Importance of Nomination for Mutual Fund Investments

Over the last few years, online mutual fund investments have grown rapidly in India due to the ease of access in account opening, buying a scheme and redemption. Despite being risky as mutual funds are highly rewarding, many Indians have their accounts opened online for mutual fund investments. One essential risk on your mutual fund investments that you should definitely not ignore is to not have a nomination on your investment account.  

Nomination plays a very important role in online mutual fund investments. A nomination is the method of appointing a person to receive the money allocated to a mutual fund in the event of death of the investor or investor’s incapacity or inability to manage the fund. Nomination provides the mutual fund investor with a sense of security and assurance that the intended person would receive the funds.

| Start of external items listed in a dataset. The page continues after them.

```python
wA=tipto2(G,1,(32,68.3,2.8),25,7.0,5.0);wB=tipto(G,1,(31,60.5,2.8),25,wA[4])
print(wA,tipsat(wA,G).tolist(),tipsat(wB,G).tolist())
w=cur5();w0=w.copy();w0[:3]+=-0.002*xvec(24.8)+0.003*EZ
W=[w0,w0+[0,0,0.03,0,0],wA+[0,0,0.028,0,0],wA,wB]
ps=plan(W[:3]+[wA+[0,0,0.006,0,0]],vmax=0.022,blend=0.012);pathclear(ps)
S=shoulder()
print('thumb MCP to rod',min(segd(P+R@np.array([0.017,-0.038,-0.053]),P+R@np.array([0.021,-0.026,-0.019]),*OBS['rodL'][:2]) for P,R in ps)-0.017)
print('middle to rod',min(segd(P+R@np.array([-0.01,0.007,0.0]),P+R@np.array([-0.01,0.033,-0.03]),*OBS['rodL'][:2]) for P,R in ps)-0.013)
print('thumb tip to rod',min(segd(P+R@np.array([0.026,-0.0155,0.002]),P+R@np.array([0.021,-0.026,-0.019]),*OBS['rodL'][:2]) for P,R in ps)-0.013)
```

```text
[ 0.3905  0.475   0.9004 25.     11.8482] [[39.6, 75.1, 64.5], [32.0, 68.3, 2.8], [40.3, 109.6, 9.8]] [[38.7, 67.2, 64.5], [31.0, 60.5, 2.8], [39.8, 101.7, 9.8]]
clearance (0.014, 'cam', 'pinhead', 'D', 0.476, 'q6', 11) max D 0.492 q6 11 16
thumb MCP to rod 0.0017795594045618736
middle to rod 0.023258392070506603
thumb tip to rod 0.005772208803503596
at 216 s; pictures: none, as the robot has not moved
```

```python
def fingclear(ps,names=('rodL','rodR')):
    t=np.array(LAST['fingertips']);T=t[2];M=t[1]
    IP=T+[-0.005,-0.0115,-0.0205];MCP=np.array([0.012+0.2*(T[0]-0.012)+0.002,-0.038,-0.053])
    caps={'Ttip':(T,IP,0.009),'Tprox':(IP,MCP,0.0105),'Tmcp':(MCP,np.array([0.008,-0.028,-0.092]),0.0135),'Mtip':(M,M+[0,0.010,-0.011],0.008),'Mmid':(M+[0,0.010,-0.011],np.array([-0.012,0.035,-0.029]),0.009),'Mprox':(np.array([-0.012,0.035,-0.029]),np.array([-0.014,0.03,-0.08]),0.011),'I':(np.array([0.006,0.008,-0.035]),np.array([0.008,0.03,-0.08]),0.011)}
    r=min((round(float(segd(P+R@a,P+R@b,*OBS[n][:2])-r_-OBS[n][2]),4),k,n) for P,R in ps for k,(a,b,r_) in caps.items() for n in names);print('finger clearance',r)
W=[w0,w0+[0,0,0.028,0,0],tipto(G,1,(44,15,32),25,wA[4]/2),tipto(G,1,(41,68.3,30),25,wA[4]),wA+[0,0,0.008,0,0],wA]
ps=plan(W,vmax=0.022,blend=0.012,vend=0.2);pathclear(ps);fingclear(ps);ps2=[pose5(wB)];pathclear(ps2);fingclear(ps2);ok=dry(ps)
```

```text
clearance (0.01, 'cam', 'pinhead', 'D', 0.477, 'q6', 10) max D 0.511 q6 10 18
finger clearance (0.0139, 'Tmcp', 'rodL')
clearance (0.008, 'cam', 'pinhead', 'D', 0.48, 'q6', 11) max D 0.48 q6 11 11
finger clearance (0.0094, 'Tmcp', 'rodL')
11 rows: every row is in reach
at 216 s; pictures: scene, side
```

The requirements of forming a nomination are stated in the Indian Trusts Act and the Securities Contracts (Regulations) Act. In mutual fund investments, the nomination can be done by the investor either in favour of one person or multiple persons sequentially, wherein multiple persons can be listed in order of priority for the disbursal of the funds. The investor must provide the name of the person, address, and identification details as per the requirement of the nominee.

In India, the investor must be at least 18 years of age in order to start mutual fund investments. Such investors can make a nomination for his/her own investments or for the investments of any legal minor such as children, grandchildren or any other legal minors, who are below the age of 18. The nomination details in case of investments made by a legal minor can include either the name of the legal guardian or the name of the natural guardian along with the actual investor.

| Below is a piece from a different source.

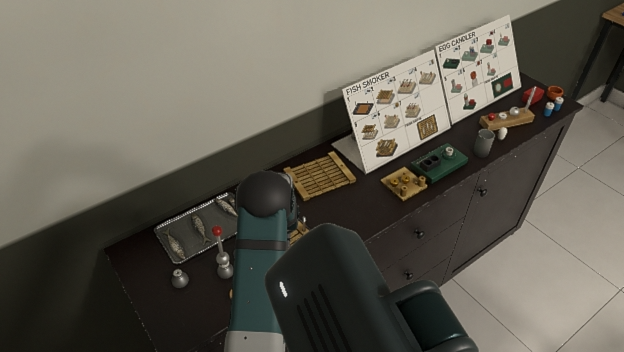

Apart from this, the nomination in case of investments made in joint names of two or more persons can either be made in favour of one or more than one names, wherein they can also be prioritised. Additionally, the nomination details can be changed at any time during the tenure of the investment.

One of the major reasons to opt for nomination in mutual fund investments is to ensure that the intended people benefit from the mutual fund investment in case of the investor’s sudden death car incapacity. Moreover, another key advantage it provides is that the nominee need not go through the legal process of succession in order to claim their money from the mutual fund investment. 

Thus, when it comes to mutual fund investments in India, nomination plays an important role of providing assurance to the investor that the desired person or persons receive the money invested in the mutual fund in case of the investor’s inability to manage the investment themselves. Therefore, it is very important to make sure that the correct nominations are in place whenever investing in mutual funds.